A critical aspect of this work was that the team combined many different lines of evidence—geology, fossil soils, isotopes and phytoliths, which are plant silica microfossils—to reach their conclusions.

"The history of grassland ecosystem in Africa prior to 10 million years had remained a mystery, in part because there were so few plant fossils, so it was exciting when it became clear that we had phytolith assemblages to add to the other lines of evidence," said co-author Caroline Strömberg, Ph.D., professor of biology at the University of Washington.

"Phytoliths are particularly informative for revealing the history of grassland ecosystems. They can tell us not just that there were grasses, but which grasses were there and how abundant they were on the landscape. What we found was thrilling, and very different from what was the accepted story. We used to think tropical, C4 dominated grasslands only appeared in the last 8 million years or so, depending on the continent. Instead, both phytolith data and isotopic data showed that C4 dominated grassy environments appeared over 10 million years earlier, in the early Miocene in eastern Africa."

This much earlier occurrence of C4 grasses and open habitats found at the same sites as early apes also allowed the researchers to assess the kinds of environments in which the early apes were living, according to co-author Rahab Kinyanjui Ph.D of the National Museums of Kenya and Max Planck Institute.

"As a paleobotanist, my first task in any fieldwork is to undertake vegetation study of the site in question. Then I collect sediments with known geological age, either absolute or relative dates," Kinyanjui said. "My work gets exciting once I process and extract plant microfossils in the lab to study them through the microscope. This task can take weeks to months depending on the number of samples, abundance and diversity of the plant's microfossils. These are weeks/months spent in the ancient wilderness, habitats that are no longer in existence. Roaming through ecosystems imagining the kind of animals you are likely to encounter in the forests, bushlands and grasslands."

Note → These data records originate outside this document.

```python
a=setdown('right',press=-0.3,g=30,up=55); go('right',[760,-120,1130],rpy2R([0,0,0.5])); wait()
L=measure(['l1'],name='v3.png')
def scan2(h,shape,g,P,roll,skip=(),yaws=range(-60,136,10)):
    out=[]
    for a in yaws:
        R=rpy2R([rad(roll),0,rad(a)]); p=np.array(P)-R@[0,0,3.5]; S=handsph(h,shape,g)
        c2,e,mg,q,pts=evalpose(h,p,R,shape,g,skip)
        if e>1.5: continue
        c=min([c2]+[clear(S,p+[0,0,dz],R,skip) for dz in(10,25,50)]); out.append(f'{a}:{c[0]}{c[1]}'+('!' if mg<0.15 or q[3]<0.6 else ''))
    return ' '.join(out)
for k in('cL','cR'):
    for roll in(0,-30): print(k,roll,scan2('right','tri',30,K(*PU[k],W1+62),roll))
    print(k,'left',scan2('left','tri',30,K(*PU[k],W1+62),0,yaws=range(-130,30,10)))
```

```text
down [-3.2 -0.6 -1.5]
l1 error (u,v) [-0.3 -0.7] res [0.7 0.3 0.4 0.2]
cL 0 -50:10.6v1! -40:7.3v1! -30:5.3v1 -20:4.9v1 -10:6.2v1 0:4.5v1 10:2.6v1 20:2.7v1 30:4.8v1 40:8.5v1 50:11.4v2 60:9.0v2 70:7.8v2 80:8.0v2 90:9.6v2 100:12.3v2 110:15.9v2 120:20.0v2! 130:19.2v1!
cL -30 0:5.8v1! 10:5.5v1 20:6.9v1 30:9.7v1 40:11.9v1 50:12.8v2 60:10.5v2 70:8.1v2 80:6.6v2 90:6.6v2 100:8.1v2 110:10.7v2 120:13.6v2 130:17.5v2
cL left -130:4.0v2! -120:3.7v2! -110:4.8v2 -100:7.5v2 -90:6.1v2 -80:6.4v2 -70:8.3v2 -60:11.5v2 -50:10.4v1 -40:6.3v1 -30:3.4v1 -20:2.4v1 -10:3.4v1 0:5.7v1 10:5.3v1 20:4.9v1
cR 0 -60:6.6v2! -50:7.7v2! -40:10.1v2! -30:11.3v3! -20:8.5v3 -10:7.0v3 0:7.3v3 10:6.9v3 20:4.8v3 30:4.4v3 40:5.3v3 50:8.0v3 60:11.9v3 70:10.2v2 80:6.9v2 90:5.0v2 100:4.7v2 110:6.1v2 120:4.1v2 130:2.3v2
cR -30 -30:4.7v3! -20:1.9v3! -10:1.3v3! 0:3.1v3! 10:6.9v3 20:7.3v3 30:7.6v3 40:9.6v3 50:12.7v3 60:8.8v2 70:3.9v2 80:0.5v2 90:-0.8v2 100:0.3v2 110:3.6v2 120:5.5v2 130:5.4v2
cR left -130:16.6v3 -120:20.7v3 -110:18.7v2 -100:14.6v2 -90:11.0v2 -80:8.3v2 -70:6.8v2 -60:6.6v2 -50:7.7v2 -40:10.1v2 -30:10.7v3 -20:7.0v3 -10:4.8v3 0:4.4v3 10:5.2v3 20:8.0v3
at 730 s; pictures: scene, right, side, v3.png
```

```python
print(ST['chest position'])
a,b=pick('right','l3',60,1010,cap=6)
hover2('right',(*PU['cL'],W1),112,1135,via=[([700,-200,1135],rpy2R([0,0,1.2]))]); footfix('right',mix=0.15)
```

Importantly, one of the most advanced early apes, Morotopithecus, was found to inhabit open woodland environments with abundant grasses and to rely on leaves as an important component of its diet. This contradicts long-standing predictions that the unique features of apes, such as an upright torso, originated in forested environments to enable access to fruit resources. These findings are transformative, said Robin Bernstein, program director for biological anthropology at the U.S. National Science Foundation.

"For the first time, by combining diverse lines of evidence, this collaborative research team tied specific aspects of early ape anatomy to nuanced environmental changes in their habitat in eastern Africa, now revealed as more open and less forested than previously thought. The effort outlines a new framework for future studies regarding ape evolutionary origins," Bernstein said.